Re: How to "extend" a widget?



On 12/16/2011 02:52 PM, jjacky wrote:
Thanks. I will have a look into Vala, although for projects I have 
planned, I really want/need to be using C.

Precisely.  Vala makes the C Gobjects.  You could use Vala to construct
a class with a bunch of empty methods and then use the generated C code
and fill in your code, abandoning the vala as a scaffold.

And while GTK is oriented-object, it is written in C and, AFAIK, there 
are no such things as classes in C?

"Classes" and other Object-oriented things are merely syntactic sugar in
any language.  GTK is certainly object-oriented through and through with
all the classic aspects of Polymorphism, inheritance, and encapsulation.

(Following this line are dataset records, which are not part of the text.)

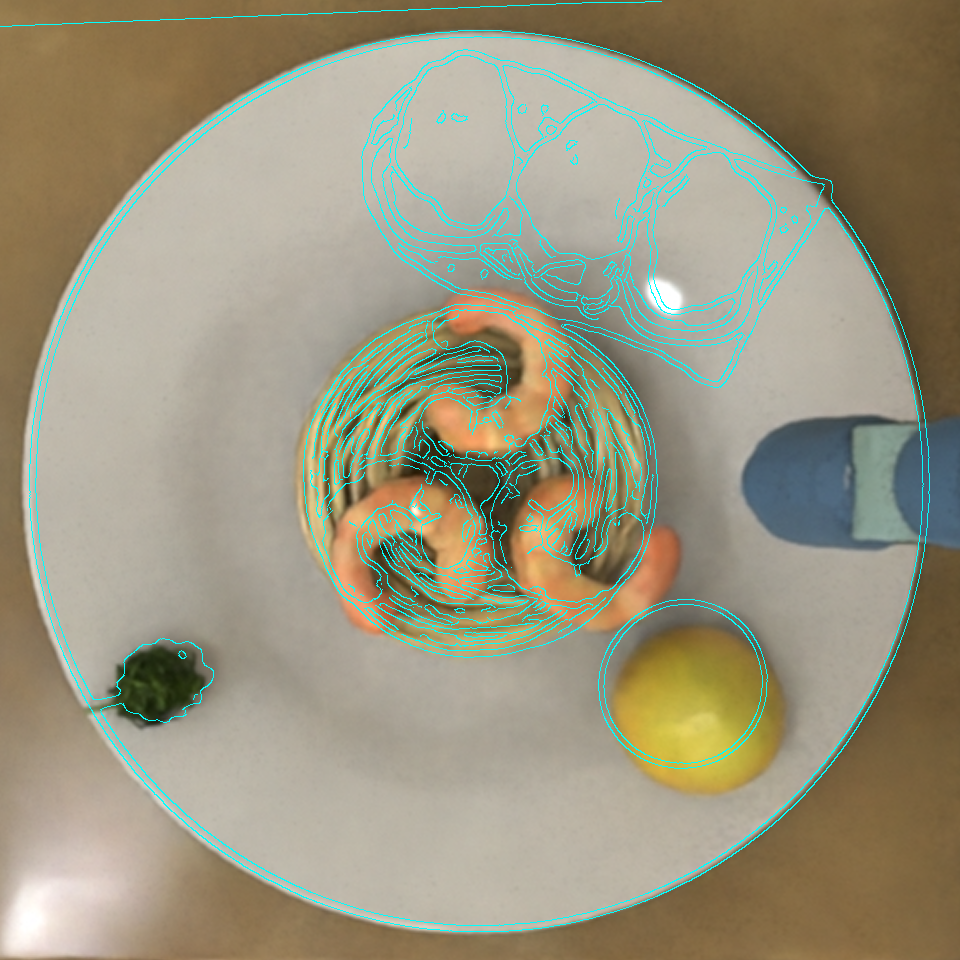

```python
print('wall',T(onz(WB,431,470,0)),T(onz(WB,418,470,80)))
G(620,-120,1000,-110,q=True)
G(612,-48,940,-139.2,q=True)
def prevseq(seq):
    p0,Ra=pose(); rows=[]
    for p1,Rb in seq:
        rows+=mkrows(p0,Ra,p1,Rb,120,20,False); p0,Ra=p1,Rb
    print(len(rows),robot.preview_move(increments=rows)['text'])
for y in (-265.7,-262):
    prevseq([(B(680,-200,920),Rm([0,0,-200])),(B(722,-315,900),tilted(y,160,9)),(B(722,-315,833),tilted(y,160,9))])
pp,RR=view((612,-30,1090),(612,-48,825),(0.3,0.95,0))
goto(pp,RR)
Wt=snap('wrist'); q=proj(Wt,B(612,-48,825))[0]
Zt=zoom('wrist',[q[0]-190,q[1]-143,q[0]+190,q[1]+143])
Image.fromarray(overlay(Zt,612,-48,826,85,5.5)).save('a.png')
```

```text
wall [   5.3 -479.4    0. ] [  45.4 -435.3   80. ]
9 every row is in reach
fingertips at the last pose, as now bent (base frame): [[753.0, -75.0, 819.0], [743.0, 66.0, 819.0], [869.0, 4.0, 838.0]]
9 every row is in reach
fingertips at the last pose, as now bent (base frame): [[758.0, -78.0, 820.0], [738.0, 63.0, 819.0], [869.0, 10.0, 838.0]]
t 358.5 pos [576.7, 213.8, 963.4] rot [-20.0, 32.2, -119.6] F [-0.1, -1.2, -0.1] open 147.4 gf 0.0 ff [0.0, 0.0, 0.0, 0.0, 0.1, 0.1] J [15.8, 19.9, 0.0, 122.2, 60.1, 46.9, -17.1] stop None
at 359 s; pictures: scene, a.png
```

I believe the way to create a widget based on/extending another one is 
how I have done so far (based on the docs /tutorials I read), only I'm 
not sure how to properly do things like "overriding" functions to change 
behaviors or add features.

Overriding methods is done through the GOBject's vtable.  Virtual
methods (as in C++) are dispatched through a function table.  In the raw
C code of GTK objects, this is a special struct.  At least the way it
used to work in GTK (my knowledge is a bit rusty) was that one struct
contained the object's data, and this other stuct (sometimes called a
'klass' struct), contained the vtable.  Any call to a virtual method
would, using the object struct pointer itself, look up the klass
structure, and look up the method to call (classic polymorphism).

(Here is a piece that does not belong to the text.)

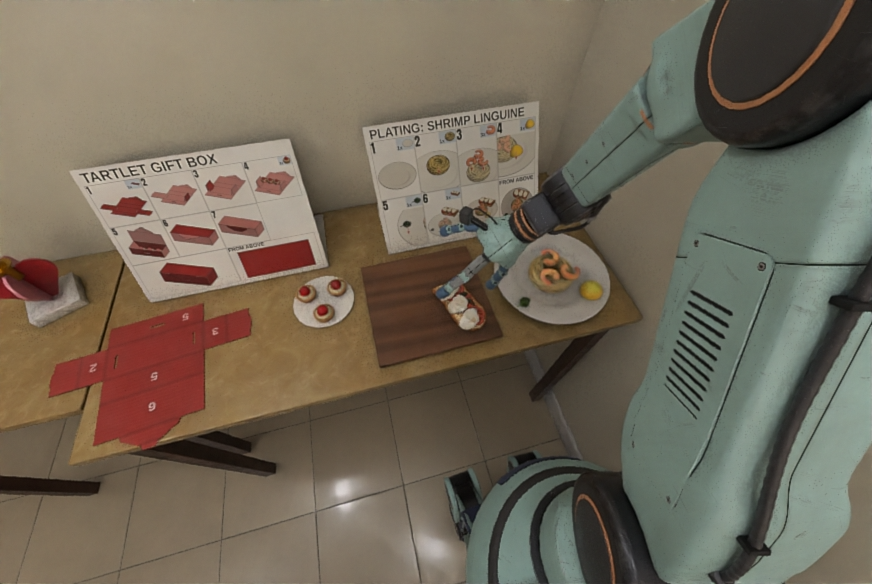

If Vala allows to do that easily and does produce C code though, I might 
try and see how it does/what code it produces, but I'm not sure learning 
a new language is something I wanna get into right now...

Sure.  as I said in my e-mail GTK developers used to use a tool called
gob to create GObject-based classes, but that also has a
pseudo-language.  That said, working with GOBjects in C requires a lot
of boilerplate code (to implement the object-orientedness), so using
Vala or GOB (whatever the latest incarnation is), seems like a good idea
to me, specially if you want to make your own classes and inherit, etc.